Postanowiłem że rzucę myśli o rzuceniu palenia.
Będę spożywał dwa razy tyle mięsa.
Chcę także maksymalnie zwiększyć swój ślad węglowy.
Nigdy specjalnie nie piłem ale teraz zacznę ostro chlać.
Nigdy nie imprezowałem a od teraz, balangi non stop będą.
Kupię samochód z jak najstarszym i jak największym silnikiem diesla i będę jeździł nim non stop, tuż przy granicach stref czystego transportu.
Byłem uprzejmy dla ludzi, teraz będę gburem.
Prawie nie przeklinałem a teraz będę bluzgał w chuj często i tak wulgarnie że ja pierdolę.
Nie chodziłem do Kościoła, teraz będę.
Jeździłem samochodem ostrożnie i zgodnie z przepisami.

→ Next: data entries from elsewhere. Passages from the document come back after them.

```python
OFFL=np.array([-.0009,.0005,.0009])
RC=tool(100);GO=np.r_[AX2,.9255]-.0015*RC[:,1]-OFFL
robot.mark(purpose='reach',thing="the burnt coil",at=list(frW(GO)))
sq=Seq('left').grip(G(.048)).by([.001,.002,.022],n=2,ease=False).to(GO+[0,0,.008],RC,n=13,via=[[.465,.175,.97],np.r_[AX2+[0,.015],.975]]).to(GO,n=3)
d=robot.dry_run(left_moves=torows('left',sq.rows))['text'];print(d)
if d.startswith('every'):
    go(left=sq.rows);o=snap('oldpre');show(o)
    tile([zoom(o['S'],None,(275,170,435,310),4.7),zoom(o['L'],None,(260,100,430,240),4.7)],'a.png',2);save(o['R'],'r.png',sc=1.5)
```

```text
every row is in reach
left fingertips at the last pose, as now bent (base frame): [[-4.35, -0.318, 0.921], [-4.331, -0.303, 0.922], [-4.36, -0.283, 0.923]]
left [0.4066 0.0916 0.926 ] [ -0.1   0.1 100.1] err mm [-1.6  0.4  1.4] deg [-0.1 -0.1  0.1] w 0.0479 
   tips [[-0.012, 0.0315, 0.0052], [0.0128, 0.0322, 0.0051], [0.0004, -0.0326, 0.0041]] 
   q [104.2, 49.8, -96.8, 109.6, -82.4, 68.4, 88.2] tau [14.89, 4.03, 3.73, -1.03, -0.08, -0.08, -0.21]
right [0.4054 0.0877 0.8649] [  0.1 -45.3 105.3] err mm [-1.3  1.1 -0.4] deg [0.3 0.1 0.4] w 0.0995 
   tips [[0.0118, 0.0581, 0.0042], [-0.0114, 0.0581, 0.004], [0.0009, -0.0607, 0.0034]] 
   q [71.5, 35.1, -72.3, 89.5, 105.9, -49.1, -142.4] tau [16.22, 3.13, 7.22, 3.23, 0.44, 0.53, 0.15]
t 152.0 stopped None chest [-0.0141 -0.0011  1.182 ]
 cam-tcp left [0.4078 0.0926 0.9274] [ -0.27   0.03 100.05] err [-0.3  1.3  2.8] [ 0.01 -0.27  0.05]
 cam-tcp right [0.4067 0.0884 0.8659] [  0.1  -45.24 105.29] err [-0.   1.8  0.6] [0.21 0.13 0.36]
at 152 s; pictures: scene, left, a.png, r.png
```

Teraz będę zapierdalał i łamał przepisy cały czas.
Myłem się codziennie, teraz będę brał prysznic raz na dwa tygodnie.
Często sprzątałem mieszkanie, teraz zapuszczę się i wszędzie będzie pierdolnik.
Zacznę uprawiać hazard.
Do burdelu będę chodził.
Przestanę się podcierać.
Zacznę mlaskać i bekać przy stole.
Będę słuchał najgorszej muzyki jaką znajdę, tylko największy chłam będzie leciał z głośników.
Zacznę żreć hamburgery i wszelkie śmieciowe żarcie i roztyję się na potęgę.
Zacznę ostro ćpać.
Założę fejsbuka i wszystkich będę hejtował.

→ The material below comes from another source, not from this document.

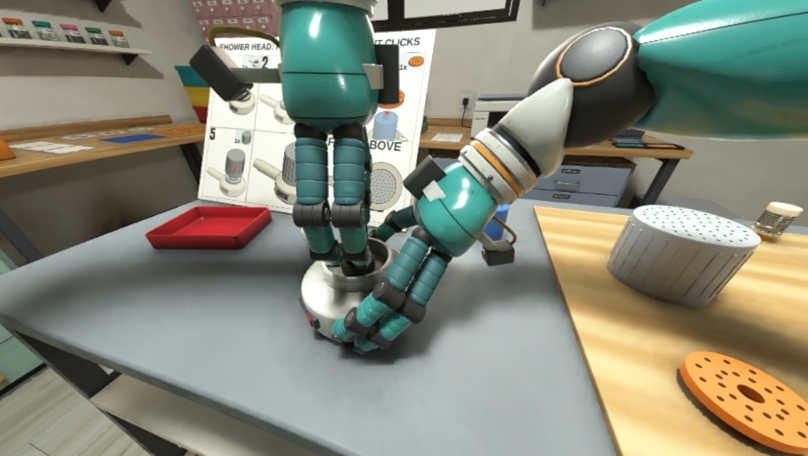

Będę szczał tylko do umywalki a srać będę do wanny.
Potem będę się bawił silnym strumieniem prysznica i rozbijał gówno na małe kawałeczki.
Zacznę jeść wątróbkę, której nie znoszę.
Poza tym, dokonam wielu innych zmian w swoim życiu, które sprowadzą mnie na złą drogę.

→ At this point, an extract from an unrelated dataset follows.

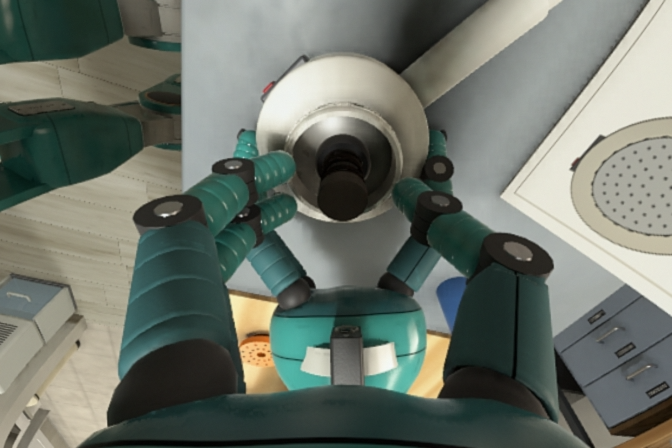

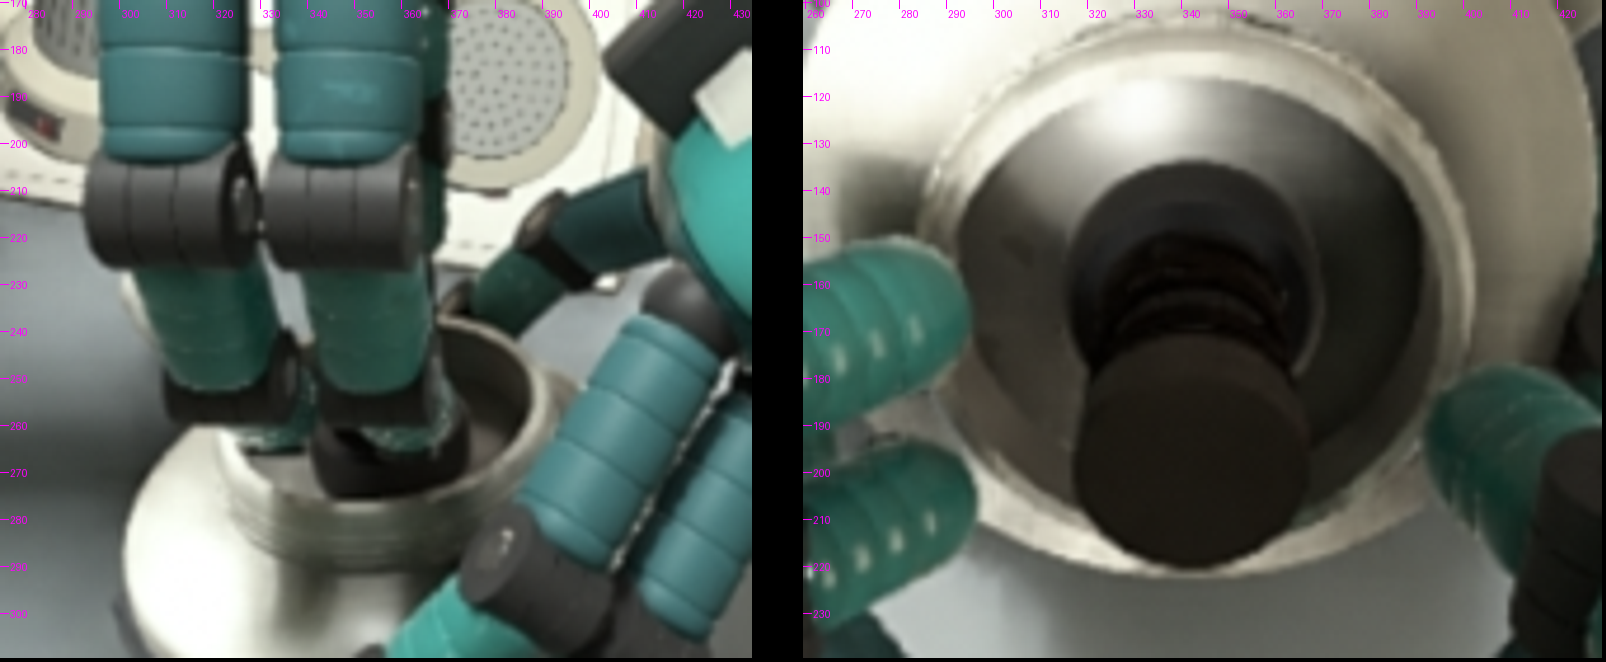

To tyle, Szczęśliwego Nowego Roku.
Moje postanowienia noworoczne
2024-01-01 01:1111
6
Popieram w całej rozciągłości.
Zapomniałeś o robieniu konkretnej masy w nowym roku. Możesz być nawet ulany i spuchnięty, tak jest jak walisz mietka i propa, ale tak masz robić . Ale wiadomo, że jesteś leniem.
Bogdan
Super
A ja przeciwnie – planuję prowadzić zdrow(sz)y tryb życia i być bardziej EKO. Jeśli twój wpis jest na serio to jesteś pierdolnięty.
A moje postanowienie noworoczne to zero alkoholu. Żadnych romperów, wódy, jaboli ani nawet cydru czy jakichś drinków typu Sobieski.
A wątróbka drobiowa czy wieprzowa?
Normalka, teraz wielkie postanowienia noworoczne, a już z początkiem lutego będziesz sobie ważył musli na elektrycznej wadze, mówił wszystkim dzień dobry, nie będziesz bił słabszych, zamkniesz konto na STS, wypowiesz abonament w KFC i dokładnie podcierał dupę. Brak konsekwencji sprowadzi Cię na dobrą drogę, a przecież chciałeś być na złej. Pizdy nie ludzie…
Goju, do 2030 roku rzucisz palenie, mięso, smrodzenie samochodem i samolotem, ogrzewanie dużego mieszkania, posiadanie dzieci. Prysznic, sprzątanie i pranie też rzucisz, więc tu masz łatwiej. Wytrzesz się ręcznikiem namoczonym w zimnym płynie do dezynfekcji, przyjmiesz szczepionkę i będzie git pod względem higienicznym. Klaus Schwab. Aha – i życzę niskoemisyjnego Nowego Roku.